Sunday, August 19, 2012

Peace got sworn into the Air Force last week and is waiting to hear about when he will be assigned.  I hope to keep it together and not fall to pieces thinking about all that means.  I am satisfied with our relationship being so good at his impending departure.  In some ways, our recent closeness makes it more all the more painful for me as he prepares to fly. His precious girlfriend moved into her dorm  at Carson Newman, an hour away Friday, and I miss her presence around my house.  She's so everything I've wanted for my son, and if I have any perception left in me, I believe they are going to last. Peace and her entire family and her best friend settled her in...she had an entourage.  She called tonight saying she'd see me next weekend when she comes home to visit. Love that.
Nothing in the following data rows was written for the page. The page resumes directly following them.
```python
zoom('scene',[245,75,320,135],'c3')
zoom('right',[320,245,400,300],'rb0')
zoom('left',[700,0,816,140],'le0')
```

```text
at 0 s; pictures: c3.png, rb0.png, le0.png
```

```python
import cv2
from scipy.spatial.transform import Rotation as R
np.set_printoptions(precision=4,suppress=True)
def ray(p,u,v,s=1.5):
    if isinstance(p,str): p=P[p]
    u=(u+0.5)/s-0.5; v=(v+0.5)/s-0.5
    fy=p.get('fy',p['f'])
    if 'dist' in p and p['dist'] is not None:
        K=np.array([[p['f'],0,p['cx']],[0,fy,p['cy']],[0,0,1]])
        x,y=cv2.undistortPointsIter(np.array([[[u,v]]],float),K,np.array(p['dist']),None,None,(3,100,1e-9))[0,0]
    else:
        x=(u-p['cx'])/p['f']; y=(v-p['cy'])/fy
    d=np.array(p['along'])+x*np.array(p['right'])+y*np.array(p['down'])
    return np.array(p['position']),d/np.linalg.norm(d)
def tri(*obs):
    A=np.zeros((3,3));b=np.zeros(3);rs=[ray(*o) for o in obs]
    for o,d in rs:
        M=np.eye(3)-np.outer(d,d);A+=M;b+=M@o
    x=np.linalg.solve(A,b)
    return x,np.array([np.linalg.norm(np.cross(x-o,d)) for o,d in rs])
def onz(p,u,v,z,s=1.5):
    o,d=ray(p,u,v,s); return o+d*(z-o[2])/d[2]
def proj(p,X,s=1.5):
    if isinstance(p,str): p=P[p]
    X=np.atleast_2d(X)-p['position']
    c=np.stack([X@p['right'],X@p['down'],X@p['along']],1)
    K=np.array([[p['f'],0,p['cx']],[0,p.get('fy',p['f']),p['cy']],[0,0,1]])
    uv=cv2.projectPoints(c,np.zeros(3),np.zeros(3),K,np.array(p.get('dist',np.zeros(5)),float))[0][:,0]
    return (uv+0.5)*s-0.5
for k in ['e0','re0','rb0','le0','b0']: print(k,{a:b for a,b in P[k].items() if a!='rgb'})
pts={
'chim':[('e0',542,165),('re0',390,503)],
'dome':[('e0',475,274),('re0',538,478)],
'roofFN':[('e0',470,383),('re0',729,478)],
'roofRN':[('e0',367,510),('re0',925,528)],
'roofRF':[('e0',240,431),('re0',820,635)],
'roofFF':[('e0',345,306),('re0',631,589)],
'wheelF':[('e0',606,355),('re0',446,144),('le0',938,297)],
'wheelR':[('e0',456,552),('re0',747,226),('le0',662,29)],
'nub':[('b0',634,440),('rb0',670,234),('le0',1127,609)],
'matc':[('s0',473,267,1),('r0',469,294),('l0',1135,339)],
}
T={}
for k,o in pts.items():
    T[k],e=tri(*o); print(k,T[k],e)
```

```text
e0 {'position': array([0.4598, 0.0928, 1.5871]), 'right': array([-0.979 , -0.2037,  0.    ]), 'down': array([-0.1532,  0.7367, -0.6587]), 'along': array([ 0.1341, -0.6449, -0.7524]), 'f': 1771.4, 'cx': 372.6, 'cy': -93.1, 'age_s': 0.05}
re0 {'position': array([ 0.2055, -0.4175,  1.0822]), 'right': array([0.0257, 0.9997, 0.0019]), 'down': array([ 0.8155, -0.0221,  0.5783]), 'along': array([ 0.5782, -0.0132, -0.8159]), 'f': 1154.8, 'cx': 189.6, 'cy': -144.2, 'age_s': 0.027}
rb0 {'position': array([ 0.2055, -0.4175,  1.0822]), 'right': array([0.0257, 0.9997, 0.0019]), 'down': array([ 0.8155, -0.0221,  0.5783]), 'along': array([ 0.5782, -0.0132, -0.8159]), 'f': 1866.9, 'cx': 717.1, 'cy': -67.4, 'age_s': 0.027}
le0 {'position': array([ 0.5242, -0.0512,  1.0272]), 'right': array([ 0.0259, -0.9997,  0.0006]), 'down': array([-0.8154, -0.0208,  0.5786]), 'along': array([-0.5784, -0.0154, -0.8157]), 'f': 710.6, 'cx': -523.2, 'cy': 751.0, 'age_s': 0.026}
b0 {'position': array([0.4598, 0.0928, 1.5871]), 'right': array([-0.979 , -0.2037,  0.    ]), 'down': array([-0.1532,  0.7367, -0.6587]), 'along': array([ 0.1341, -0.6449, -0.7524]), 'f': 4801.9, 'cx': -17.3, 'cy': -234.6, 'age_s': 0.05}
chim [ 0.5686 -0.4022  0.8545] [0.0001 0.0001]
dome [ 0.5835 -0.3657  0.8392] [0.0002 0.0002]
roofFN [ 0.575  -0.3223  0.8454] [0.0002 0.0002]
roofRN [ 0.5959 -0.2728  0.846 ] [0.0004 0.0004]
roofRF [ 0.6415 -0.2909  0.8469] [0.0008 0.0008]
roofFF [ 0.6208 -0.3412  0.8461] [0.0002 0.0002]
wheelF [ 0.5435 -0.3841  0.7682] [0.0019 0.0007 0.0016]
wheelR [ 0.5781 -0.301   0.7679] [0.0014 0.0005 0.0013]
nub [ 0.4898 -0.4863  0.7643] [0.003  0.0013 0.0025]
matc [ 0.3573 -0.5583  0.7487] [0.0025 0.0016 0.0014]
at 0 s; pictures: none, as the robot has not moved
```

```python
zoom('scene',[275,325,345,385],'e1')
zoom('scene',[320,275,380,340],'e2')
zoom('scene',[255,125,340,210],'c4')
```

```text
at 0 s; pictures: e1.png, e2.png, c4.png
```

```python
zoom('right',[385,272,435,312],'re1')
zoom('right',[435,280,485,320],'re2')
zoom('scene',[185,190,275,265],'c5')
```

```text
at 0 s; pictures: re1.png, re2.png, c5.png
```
I'm in the middle of developing my relationship into something more with my person.  Relationships are fragile and complicated for me.  I want it all.  Everything.  It's what I'm willing to give.  I may come across as too much, but I'm not settling or overlooking anything this time. A friend of mine from work suggested he heard "me" in the song "Glass" by Thompson Square, and I think he's right on the money.  I am shaped by the light I let through me, and I am glass.  My participation in this new relationship has staggered and halted on my part so many times, because I don't want to be broken so wholly again.  Trusting in love is a new sport altogether for me.

Pooh Bear tried out for the local production of The Nutcracker yesterday.  Thanks to Svetlana, whose daughters participate every year, Pooh's dream of performing will be fulfilled.  Svet knows the ins and outs, the schedule, and can help Pooh Bear make it to practice when I cannot.  It also bears mentioning my girl did so well in trot at Nationals with the American Vaultling Association. Her courage astounds me.  This year she got a great teacher at school but is unhappy with not having a good friend in her class. 

Wise One switched from high school football to cross country after realizing he'd get to participate in the latter and practically never in the former.  He got good classes and great teachers. I see him putting effort and thought into this year already...something which did not happen last semester. So, so glad he is home, and I see joy in him. 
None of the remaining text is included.